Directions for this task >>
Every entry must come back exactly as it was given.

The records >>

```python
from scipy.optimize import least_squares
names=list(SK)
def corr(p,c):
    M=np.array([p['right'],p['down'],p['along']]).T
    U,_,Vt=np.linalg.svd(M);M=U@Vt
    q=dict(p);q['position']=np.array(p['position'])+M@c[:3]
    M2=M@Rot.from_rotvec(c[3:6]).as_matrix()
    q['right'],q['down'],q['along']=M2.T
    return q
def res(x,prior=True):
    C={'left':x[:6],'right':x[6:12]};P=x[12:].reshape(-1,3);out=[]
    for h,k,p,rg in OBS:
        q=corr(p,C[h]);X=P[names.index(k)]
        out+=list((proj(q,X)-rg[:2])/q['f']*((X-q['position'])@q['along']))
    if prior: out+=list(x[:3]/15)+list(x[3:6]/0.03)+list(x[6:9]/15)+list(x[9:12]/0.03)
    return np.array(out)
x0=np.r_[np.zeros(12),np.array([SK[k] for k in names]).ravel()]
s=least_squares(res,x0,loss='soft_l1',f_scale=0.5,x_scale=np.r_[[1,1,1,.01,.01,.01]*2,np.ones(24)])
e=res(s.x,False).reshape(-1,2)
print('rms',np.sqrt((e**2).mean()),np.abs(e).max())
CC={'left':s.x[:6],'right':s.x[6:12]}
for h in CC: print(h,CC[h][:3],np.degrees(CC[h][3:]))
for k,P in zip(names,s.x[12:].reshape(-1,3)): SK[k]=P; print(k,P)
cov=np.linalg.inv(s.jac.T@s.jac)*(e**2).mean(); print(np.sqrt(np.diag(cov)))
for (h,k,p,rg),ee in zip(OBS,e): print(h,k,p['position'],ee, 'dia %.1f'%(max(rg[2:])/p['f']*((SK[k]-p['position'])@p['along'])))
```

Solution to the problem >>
```python
from scipy.optimize import least_squares
names=list(SK)
def corr(p,c):
    M=np.array([p['right'],p['down'],p['along']]).T
    U,_,Vt=np.linalg.svd(M);M=U@Vt
    q=dict(p);q['position']=np.array(p['position'])+M@c[:3]
    M2=M@Rot.from_rotvec(c[3:6]).as_matrix()
    q['right'],q['down'],q['along']=M2.T
    return q
def res(x,prior=True):
    C={'left':x[:6],'right':x[6:12]};P=x[12:].reshape(-1,3);out=[]
    for h,k,p,rg in OBS:
        q=corr(p,C[h]);X=P[names.index(k)]
        out+=list((proj(q,X)-rg[:2])/q['f']*((X-q['position'])@q['along']))
    if prior: out+=list(x[:3]/15)+list(x[3:6]/0.03)+list(x[6:9]/15)+list(x[9:12]/0.03)
    return np.array(out)
x0=np.r_[np.zeros(12),np.array([SK[k] for k in names]).ravel()]
s=least_squares(res,x0,loss='soft_l1',f_scale=0.5,x_scale=np.r_[[1,1,1,.01,.01,.01]*2,np.ones(24)])
e=res(s.x,False).reshape(-1,2)
print('rms',np.sqrt((e**2).mean()),np.abs(e).max())
CC={'left':s.x[:6],'right':s.x[6:12]}
for h in CC: print(h,CC[h][:3],np.degrees(CC[h][3:]))
for k,P in zip(names,s.x[12:].reshape(-1,3)): SK[k]=P; print(k,P)
cov=np.linalg.inv(s.jac.T@s.jac)*(e**2).mean(); print(np.sqrt(np.diag(cov)))
for (h,k,p,rg),ee in zip(OBS,e): print(h,k,p['position'],ee, 'dia %.1f'%(max(rg[2:])/p['f']*((SK[k]-p['position'])@p['along'])))
```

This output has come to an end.